The Brief | July 22, 2021

The Brief: Incentivizing impact, healthcare apprenticeships, wellness solutions in India, health clinics in Africa, sustainable infrastructure, ESG reporting solutions

ImpactAlpha
The team at

ImpactAlpha

Greetings, Agents of Impact! 

Impact Voices: Incentivizing Impact

Four ways investors can structure financing to incentivize positive impact. A loan to Jacaranda Maternity Clinic in Kenya from UBS Optimus Foundation links interest rate reductions to level of care and population served. The Global Innovation Fund spurs investees to diversify supply chains before disbursing a second tranche of capital. Outcome payments have helped Root Capital make smaller and riskier loans to smallholder farmers in Latin America. “Both impact enterprise founders and funders respond to incentives,” Aunnie Patton Power writes in a guest post on ImpactAlpha adapted from her new book, Adventure Finance. “Financially incentivizing impact helps ensure desired outcomes.”
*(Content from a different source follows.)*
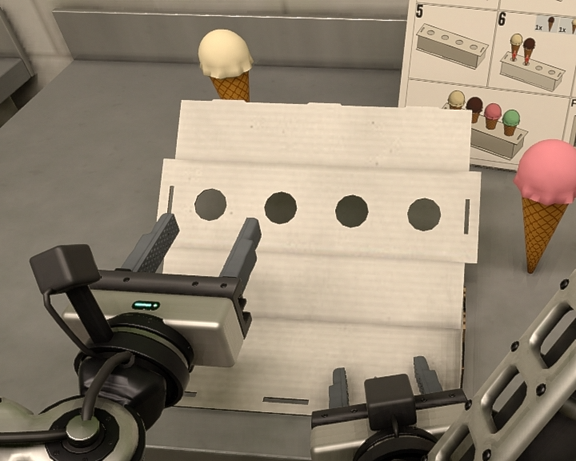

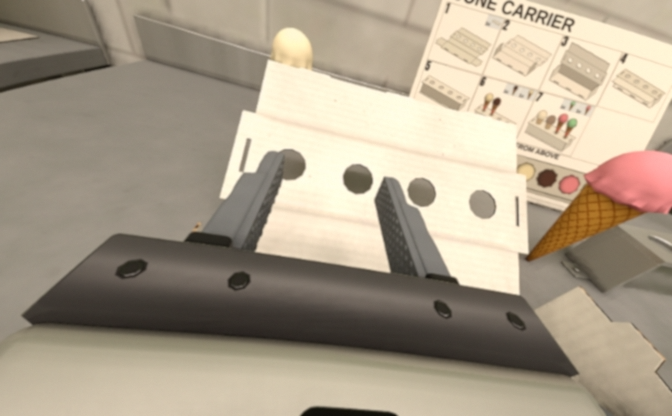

Social impact bonds were an early example of an instrument that links impact goals to terms and conditions of financing. Investors can deploy a growing range of “impact-linked” financial structures, including social impact incentives, impact tranches, and impact-based equity earn-backs and recoverable grants. The structures link outcomes, such as access to basic services for hard to reach populations, to terms and conditions, including the cost of capital, funding disbursements, ownership or convertibility. “Linking financing to impact is not the right option for every impact deal,” says Patton, a lecturer at the University of Oxford, the London School of Economics and the University of Cape Town. “But for flexible founders and funders committed to driving deeper impact, such structures can be powerful tools for aligning impact and financial incentives.”

Keep reading, “Four ways investors are structuring financing to incentivize positive impact,” by Aunnie Patton Power on ImpactAlpha.

Dealflow: Healthcare Economy

Achieve Partners acquires Optimum Healthcare IT to fill healthcare labor gaps. Florida-based Optimum Healthcare IT provides staffing and consulting services to 150 hospital systems in the U.S. Achieve Partners acquired the company to build a job training and apprenticeship program to provide talent for the healthcare sector’s accelerating digital shift. The deal is the first from Achieve’s newly-closed Putting America Back to Work Fund (see, “Achieve Partners raises $180 million to boost apprenticeships and job placements”).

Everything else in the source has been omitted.